Other users posted horrific scenes of Chinese law enforcement teams in hazmat suits dragging people from their homes and locking them in small boxes loaded on trucks. No one knows where they were taken. Videos depicted trucks, aerial vehicles and numerous workers spraying roads and pavements with disinfectant. A once-busy city looked like a deserted ghost town with empty streets and shuttered stores.

Besides keeping the world informed of the experience of the people of China through the outbreak, social media provided organizations like the WHO and CDC actionable data about the outbreak. According to the WHO, over 60 per cent of initial outbreak reports were from ‘unofficial informal sources’. Were it not for social media, it is possible that the Chinese government would have been less forthcoming with information about the outbreak.

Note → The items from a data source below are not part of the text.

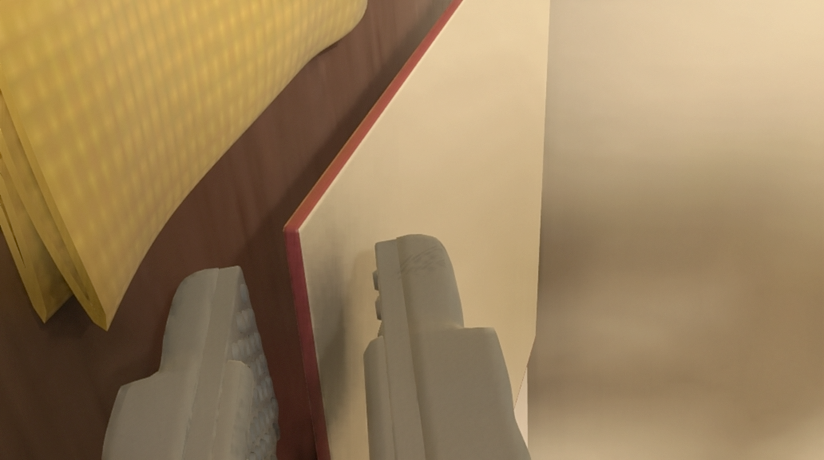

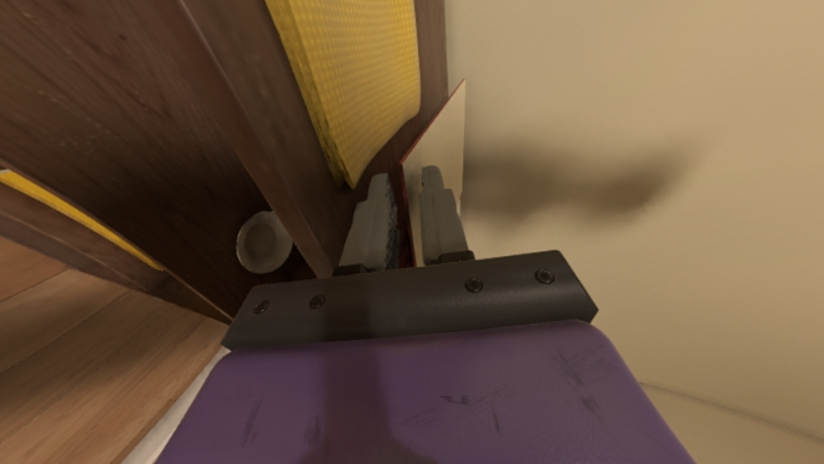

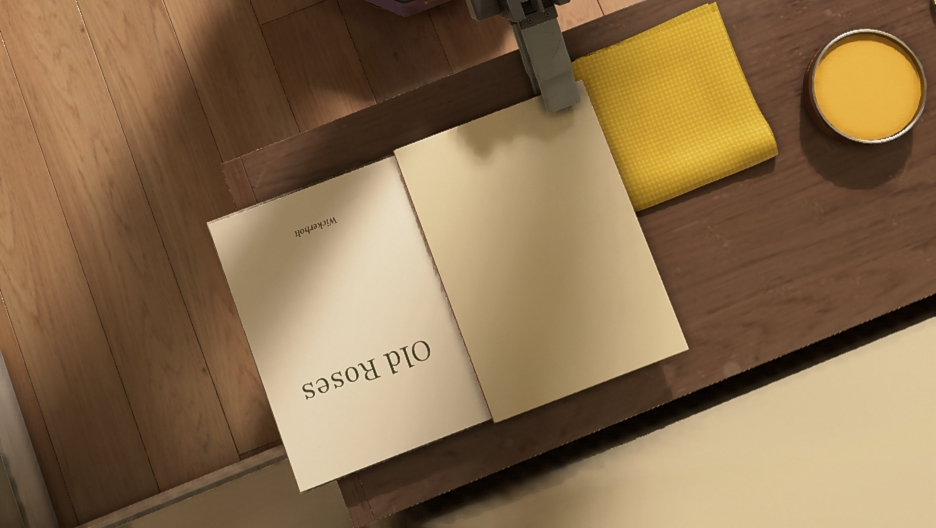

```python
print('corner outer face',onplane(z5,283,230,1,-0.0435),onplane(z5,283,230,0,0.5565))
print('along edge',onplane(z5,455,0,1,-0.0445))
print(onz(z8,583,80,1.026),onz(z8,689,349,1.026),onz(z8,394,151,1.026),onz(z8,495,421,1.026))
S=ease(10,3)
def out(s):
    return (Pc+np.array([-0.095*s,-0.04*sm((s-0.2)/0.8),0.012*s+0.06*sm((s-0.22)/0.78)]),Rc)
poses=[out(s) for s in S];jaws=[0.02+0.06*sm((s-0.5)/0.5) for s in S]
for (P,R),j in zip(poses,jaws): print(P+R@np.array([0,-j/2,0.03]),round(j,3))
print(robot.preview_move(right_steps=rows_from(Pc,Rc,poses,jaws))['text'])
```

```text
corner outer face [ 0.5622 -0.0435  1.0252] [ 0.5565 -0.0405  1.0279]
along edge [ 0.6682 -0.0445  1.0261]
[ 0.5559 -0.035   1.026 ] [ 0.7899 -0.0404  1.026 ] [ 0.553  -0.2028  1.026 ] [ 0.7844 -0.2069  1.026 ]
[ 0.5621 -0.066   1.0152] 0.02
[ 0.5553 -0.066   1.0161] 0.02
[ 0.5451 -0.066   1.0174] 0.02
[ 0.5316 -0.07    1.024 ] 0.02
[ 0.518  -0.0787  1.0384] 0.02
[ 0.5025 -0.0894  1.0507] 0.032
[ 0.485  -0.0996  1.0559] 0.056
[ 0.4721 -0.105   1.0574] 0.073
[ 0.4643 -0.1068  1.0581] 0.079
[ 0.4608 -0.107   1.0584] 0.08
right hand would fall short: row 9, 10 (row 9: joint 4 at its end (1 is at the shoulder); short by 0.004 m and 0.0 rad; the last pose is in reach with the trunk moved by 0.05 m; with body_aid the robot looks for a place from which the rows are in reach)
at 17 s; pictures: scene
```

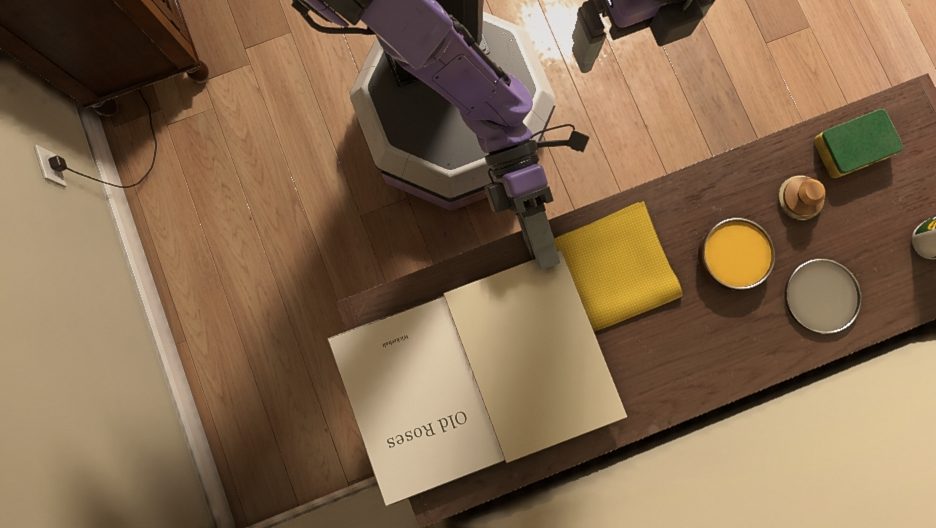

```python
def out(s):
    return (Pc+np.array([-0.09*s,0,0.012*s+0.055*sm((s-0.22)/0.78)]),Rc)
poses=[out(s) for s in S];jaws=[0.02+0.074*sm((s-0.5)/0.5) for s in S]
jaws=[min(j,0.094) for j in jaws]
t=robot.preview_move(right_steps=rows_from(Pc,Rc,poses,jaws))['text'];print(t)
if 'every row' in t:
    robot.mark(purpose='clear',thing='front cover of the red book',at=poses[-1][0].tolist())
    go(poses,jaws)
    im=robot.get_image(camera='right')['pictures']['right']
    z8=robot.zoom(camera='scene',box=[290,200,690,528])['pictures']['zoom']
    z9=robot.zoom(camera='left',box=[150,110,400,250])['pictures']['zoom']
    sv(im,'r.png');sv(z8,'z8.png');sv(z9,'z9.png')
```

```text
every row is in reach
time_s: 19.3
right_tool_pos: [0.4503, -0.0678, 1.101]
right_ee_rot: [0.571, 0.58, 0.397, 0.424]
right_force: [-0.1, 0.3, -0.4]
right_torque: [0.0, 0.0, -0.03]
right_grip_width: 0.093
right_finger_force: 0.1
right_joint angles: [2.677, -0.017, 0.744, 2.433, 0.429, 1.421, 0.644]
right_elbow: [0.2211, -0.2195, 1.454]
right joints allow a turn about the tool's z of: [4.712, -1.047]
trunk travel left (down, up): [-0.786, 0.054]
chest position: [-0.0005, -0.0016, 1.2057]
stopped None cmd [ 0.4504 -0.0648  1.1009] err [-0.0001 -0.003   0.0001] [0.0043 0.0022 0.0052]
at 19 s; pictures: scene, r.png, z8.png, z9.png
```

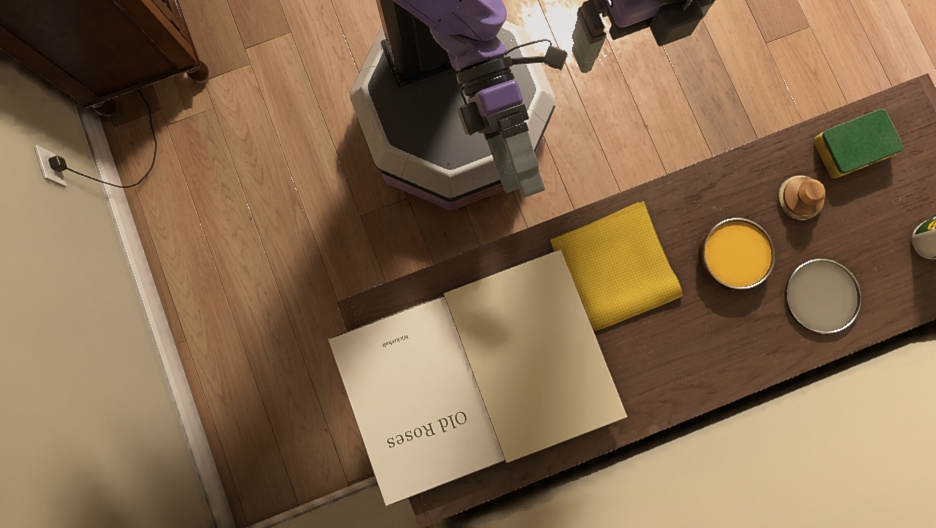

The Coronavirus: What you Need to Know about the Global Pandemic|| Dr Swapneil Parikh , Maherra Desai , Dr Rajesh Parikh

Enabling Research, Novel Tools, and Real-time Information

During the COVID-19 outbreak, social media platforms have been extensively used to access accurate information from the WHO and CDC. News outlets have used Twitter and Facebook to keep users informed of the latest statistics about the disease. YouTube has provided access to a tremendous number of excellent videos about the virus and the disease.

The CDC routinely tracks tweets and Facebook posts for signs of a disease outbreak in various parts of the world. Using social media, they follow digital epidemiology to better understand the disease. Google tracks search trends; a spike in specific search terms can detect public health concerns or epidemics.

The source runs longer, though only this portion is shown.